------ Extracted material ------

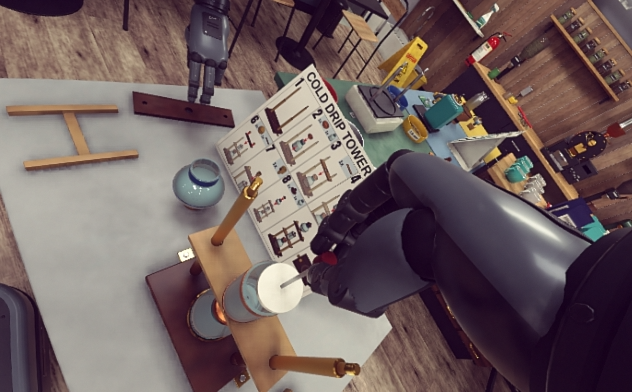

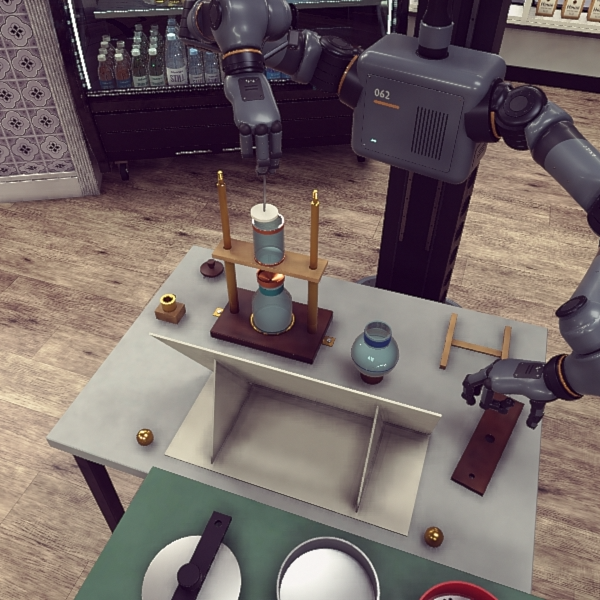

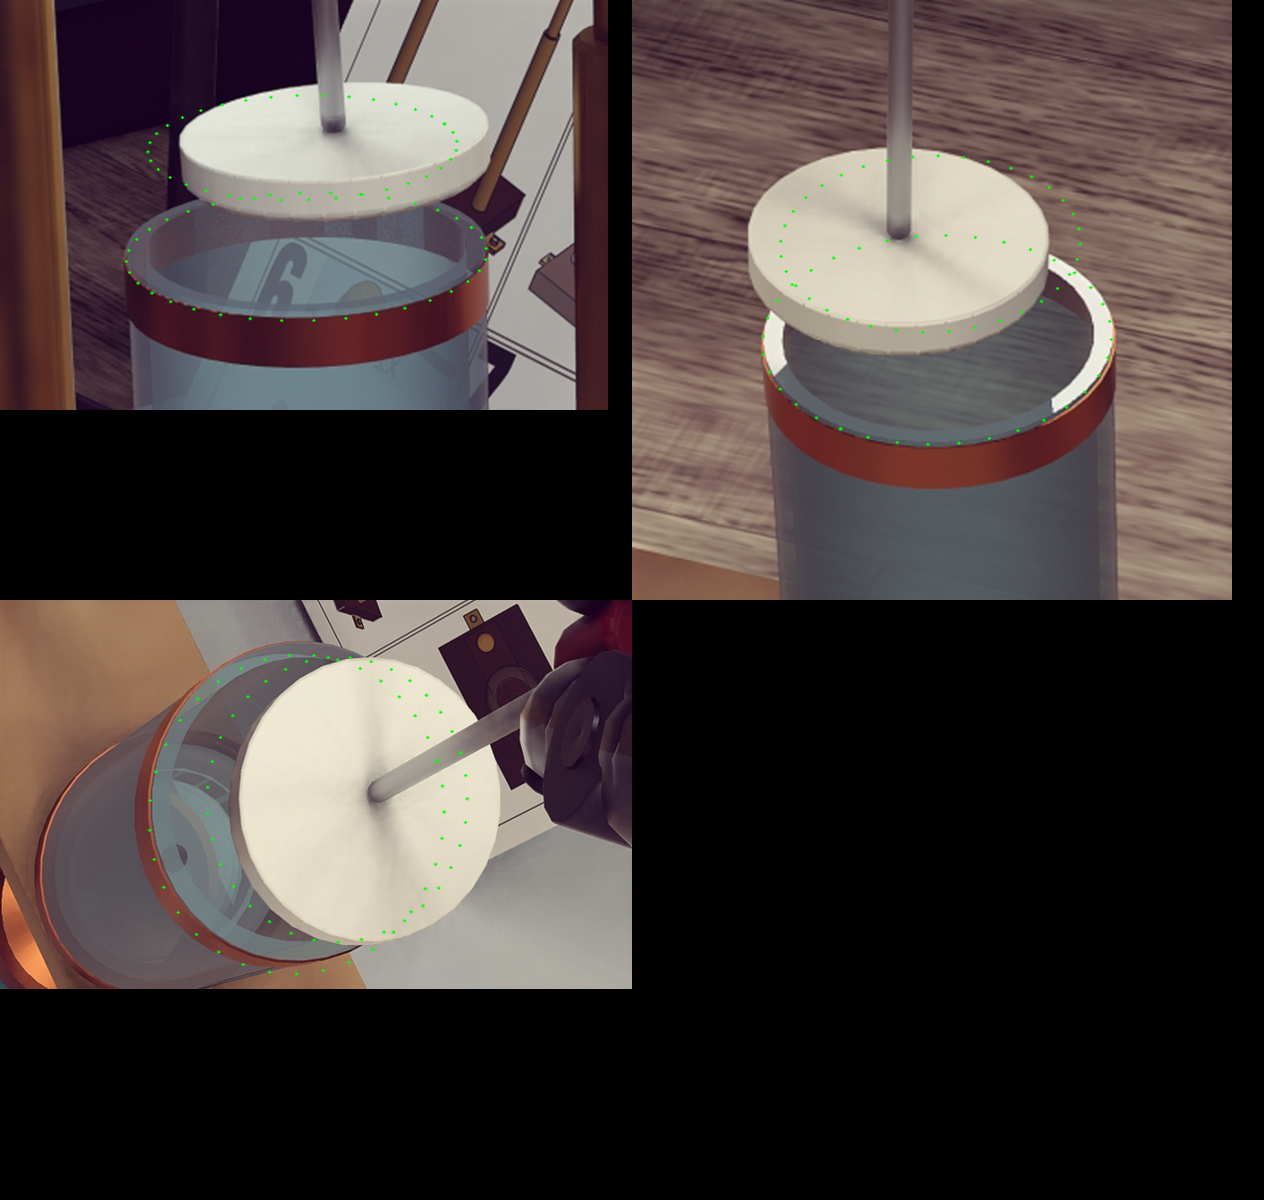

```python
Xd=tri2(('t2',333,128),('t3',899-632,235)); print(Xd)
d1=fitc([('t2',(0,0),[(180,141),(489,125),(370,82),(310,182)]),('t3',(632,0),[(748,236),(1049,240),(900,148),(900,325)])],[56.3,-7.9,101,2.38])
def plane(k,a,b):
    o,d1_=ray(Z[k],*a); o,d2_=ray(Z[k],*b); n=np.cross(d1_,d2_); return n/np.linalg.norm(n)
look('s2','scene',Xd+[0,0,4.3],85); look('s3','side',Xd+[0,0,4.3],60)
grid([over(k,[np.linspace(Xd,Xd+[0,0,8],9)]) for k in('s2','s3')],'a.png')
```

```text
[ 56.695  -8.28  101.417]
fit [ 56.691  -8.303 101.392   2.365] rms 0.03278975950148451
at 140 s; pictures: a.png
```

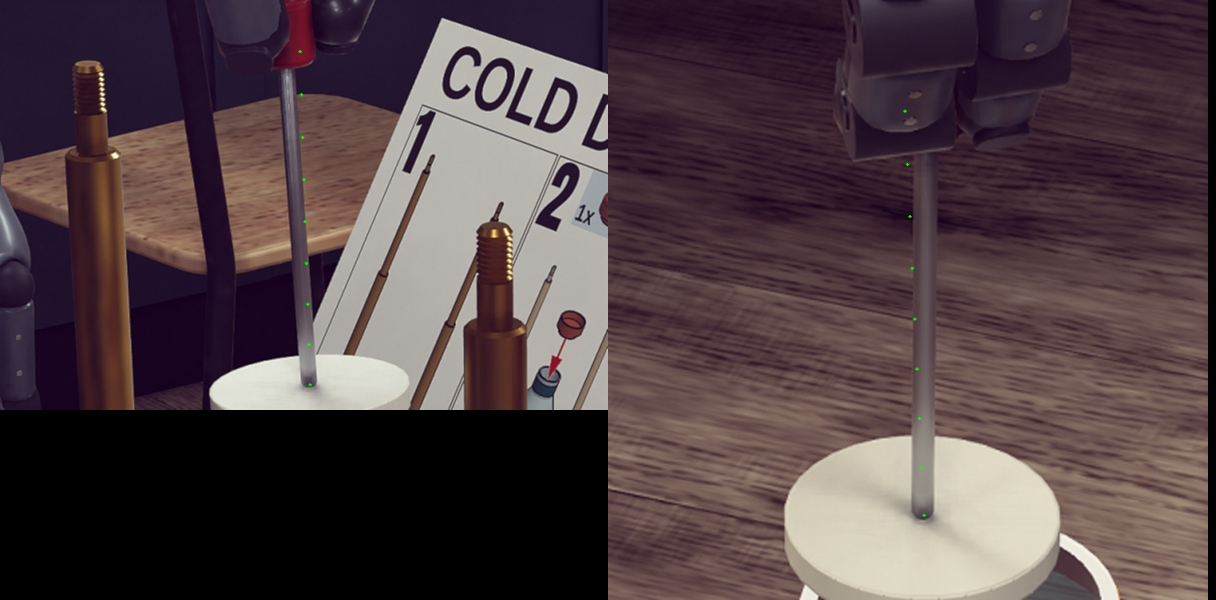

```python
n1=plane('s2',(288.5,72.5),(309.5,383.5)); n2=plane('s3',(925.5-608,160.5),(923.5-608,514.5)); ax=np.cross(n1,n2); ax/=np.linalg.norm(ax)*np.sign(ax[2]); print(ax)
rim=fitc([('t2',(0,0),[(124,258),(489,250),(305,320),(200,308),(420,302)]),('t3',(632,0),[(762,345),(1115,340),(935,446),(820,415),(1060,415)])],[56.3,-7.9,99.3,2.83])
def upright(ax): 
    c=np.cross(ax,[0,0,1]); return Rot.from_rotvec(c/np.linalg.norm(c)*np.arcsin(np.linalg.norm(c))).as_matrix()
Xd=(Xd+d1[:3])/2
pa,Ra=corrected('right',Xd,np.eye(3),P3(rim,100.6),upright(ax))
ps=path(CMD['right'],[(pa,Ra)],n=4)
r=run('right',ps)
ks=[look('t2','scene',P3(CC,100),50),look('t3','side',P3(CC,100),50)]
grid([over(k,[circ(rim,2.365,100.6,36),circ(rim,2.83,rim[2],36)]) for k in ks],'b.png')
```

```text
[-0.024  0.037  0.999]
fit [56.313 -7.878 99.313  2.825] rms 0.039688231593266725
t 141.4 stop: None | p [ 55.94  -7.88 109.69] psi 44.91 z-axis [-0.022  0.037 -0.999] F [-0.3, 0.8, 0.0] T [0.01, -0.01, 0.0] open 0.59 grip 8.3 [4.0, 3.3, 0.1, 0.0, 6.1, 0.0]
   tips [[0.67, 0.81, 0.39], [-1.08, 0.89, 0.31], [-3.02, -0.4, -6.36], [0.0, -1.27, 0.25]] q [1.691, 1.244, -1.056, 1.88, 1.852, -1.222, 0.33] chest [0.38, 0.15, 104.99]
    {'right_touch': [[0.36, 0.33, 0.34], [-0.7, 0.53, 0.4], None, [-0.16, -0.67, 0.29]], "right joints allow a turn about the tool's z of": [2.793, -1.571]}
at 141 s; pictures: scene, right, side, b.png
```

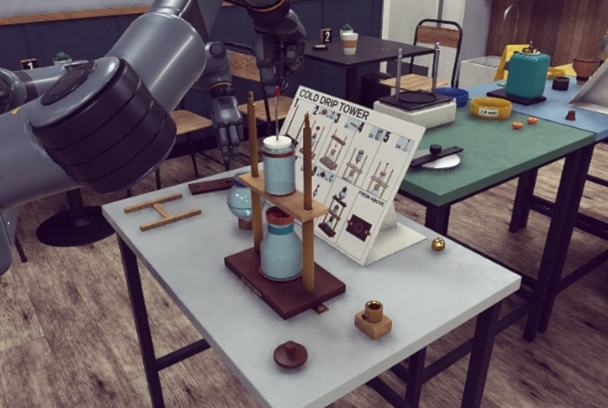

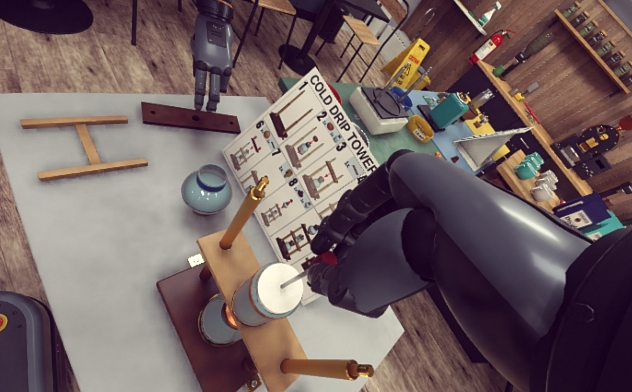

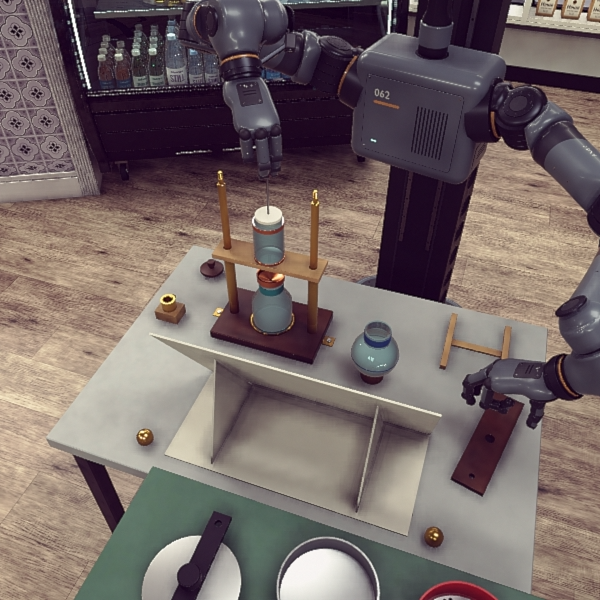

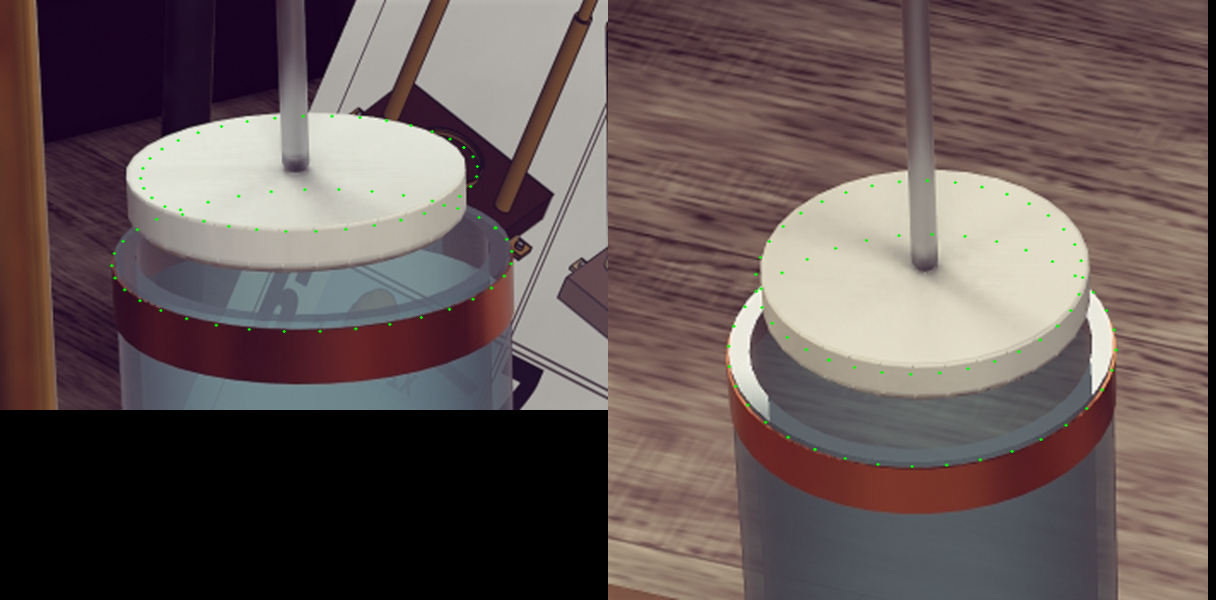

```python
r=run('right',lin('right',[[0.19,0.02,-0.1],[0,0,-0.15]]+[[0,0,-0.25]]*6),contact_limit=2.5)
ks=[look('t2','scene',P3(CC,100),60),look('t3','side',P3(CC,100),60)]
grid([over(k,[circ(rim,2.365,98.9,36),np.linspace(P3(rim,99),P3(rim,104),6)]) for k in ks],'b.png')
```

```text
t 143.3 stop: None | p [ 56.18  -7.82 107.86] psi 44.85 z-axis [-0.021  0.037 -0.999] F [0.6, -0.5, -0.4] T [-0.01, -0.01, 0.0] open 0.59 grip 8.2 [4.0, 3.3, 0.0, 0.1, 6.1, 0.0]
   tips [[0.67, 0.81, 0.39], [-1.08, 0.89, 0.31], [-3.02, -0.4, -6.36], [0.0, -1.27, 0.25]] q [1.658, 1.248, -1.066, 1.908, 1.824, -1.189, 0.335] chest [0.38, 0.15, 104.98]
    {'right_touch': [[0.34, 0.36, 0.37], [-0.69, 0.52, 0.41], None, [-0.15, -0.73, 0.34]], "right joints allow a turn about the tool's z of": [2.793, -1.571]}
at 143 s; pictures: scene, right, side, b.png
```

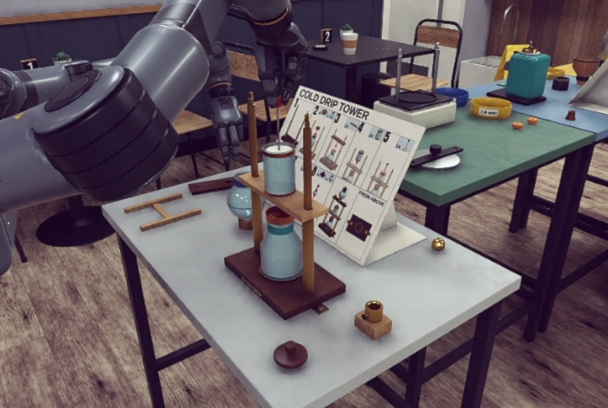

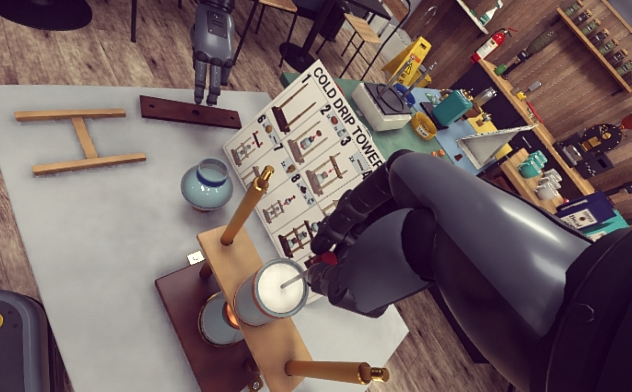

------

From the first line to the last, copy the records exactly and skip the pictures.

```python
Xd=tri2(('t2',333,128),('t3',899-632,235)); print(Xd)
d1=fitc([('t2',(0,0),[(180,141),(489,125),(370,82),(310,182)]),('t3',(632,0),[(748,236),(1049,240),(900,148),(900,325)])],[56.3,-7.9,101,2.38])
def plane(k,a,b):
    o,d1_=ray(Z[k],*a); o,d2_=ray(Z[k],*b); n=np.cross(d1_,d2_); return n/np.linalg.norm(n)
look('s2','scene',Xd+[0,0,4.3],85); look('s3','side',Xd+[0,0,4.3],60)
grid([over(k,[np.linspace(Xd,Xd+[0,0,8],9)]) for k in('s2','s3')],'a.png')
```

```text
[ 56.695  -8.28  101.417]
fit [ 56.691  -8.303 101.392   2.365] rms 0.03278975950148451
at 140 s; pictures: a.png
```


```python
n1=plane('s2',(288.5,72.5),(309.5,383.5)); n2=plane('s3',(925.5-608,160.5),(923.5-608,514.5)); ax=np.cross(n1,n2); ax/=np.linalg.norm(ax)*np.sign(ax[2]); print(ax)
rim=fitc([('t2',(0,0),[(124,258),(489,250),(305,320),(200,308),(420,302)]),('t3',(632,0),[(762,345),(1115,340),(935,446),(820,415),(1060,415)])],[56.3,-7.9,99.3,2.83])
def upright(ax): 
    c=np.cross(ax,[0,0,1]); return Rot.from_rotvec(c/np.linalg.norm(c)*np.arcsin(np.linalg.norm(c))).as_matrix()
Xd=(Xd+d1[:3])/2
pa,Ra=corrected('right',Xd,np.eye(3),P3(rim,100.6),upright(ax))
ps=path(CMD['right'],[(pa,Ra)],n=4)
r=run('right',ps)
ks=[look('t2','scene',P3(CC,100),50),look('t3','side',P3(CC,100),50)]
grid([over(k,[circ(rim,2.365,100.6,36),circ(rim,2.83,rim[2],36)]) for k in ks],'b.png')
```

```text
[-0.024  0.037  0.999]
fit [56.313 -7.878 99.313  2.825] rms 0.039688231593266725
t 141.4 stop: None | p [ 55.94  -7.88 109.69] psi 44.91 z-axis [-0.022  0.037 -0.999] F [-0.3, 0.8, 0.0] T [0.01, -0.01, 0.0] open 0.59 grip 8.3 [4.0, 3.3, 0.1, 0.0, 6.1, 0.0]
   tips [[0.67, 0.81, 0.39], [-1.08, 0.89, 0.31], [-3.02, -0.4, -6.36], [0.0, -1.27, 0.25]] q [1.691, 1.244, -1.056, 1.88, 1.852, -1.222, 0.33] chest [0.38, 0.15, 104.99]
    {'right_touch': [[0.36, 0.33, 0.34], [-0.7, 0.53, 0.4], None, [-0.16, -0.67, 0.29]], "right joints allow a turn about the tool's z of": [2.793, -1.571]}
at 141 s; pictures: scene, right, side, b.png
```





```python
r=run('right',lin('right',[[0.19,0.02,-0.1],[0,0,-0.15]]+[[0,0,-0.25]]*6),contact_limit=2.5)
ks=[look('t2','scene',P3(CC,100),60),look('t3','side',P3(CC,100),60)]
grid([over(k,[circ(rim,2.365,98.9,36),np.linspace(P3(rim,99),P3(rim,104),6)]) for k in ks],'b.png')
```

```text
t 143.3 stop: None | p [ 56.18  -7.82 107.86] psi 44.85 z-axis [-0.021  0.037 -0.999] F [0.6, -0.5, -0.4] T [-0.01, -0.01, 0.0] open 0.59 grip 8.2 [4.0, 3.3, 0.0, 0.1, 6.1, 0.0]
   tips [[0.67, 0.81, 0.39], [-1.08, 0.89, 0.31], [-3.02, -0.4, -6.36], [0.0, -1.27, 0.25]] q [1.658, 1.248, -1.066, 1.908, 1.824, -1.189, 0.335] chest [0.38, 0.15, 104.98]
    {'right_touch': [[0.34, 0.36, 0.37], [-0.69, 0.52, 0.41], None, [-0.15, -0.73, 0.34]], "right joints allow a turn about the tool's z of": [2.793, -1.571]}
at 143 s; pictures: scene, right, side, b.png
```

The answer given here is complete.